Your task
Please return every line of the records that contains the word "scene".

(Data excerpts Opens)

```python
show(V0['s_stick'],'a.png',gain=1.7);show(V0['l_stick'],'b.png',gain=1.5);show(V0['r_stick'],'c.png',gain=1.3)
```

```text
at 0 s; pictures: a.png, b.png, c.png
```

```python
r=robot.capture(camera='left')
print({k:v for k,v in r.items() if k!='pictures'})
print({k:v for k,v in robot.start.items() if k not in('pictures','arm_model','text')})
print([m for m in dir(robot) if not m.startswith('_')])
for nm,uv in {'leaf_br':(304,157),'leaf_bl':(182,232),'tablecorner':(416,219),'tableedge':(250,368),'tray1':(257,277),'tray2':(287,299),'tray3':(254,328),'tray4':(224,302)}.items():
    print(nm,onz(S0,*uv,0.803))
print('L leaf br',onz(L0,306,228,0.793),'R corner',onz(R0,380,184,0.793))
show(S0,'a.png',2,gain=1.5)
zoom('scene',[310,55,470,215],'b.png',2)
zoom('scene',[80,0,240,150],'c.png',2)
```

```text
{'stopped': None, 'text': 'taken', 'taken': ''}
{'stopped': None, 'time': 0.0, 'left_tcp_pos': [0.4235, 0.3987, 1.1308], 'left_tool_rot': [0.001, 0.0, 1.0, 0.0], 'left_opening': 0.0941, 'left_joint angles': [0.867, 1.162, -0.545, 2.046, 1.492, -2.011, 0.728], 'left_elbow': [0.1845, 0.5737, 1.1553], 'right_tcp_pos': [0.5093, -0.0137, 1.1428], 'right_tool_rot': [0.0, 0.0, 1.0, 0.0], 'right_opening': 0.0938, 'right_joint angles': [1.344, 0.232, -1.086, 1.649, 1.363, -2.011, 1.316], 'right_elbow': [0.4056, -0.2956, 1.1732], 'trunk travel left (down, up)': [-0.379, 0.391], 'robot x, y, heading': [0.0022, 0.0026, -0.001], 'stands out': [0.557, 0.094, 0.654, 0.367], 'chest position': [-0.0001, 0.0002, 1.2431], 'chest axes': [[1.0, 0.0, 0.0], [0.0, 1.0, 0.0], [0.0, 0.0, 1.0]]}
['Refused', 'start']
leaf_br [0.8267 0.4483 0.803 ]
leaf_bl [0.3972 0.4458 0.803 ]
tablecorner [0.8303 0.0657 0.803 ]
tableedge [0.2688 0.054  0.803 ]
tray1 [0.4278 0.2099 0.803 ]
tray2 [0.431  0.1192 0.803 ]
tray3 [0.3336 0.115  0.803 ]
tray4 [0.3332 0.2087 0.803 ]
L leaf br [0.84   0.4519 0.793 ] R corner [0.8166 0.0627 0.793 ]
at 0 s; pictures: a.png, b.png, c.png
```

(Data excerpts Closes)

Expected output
zoom('scene',[310,55,470,215],'b.png',2)
zoom('scene',[80,0,240,150],'c.png',2)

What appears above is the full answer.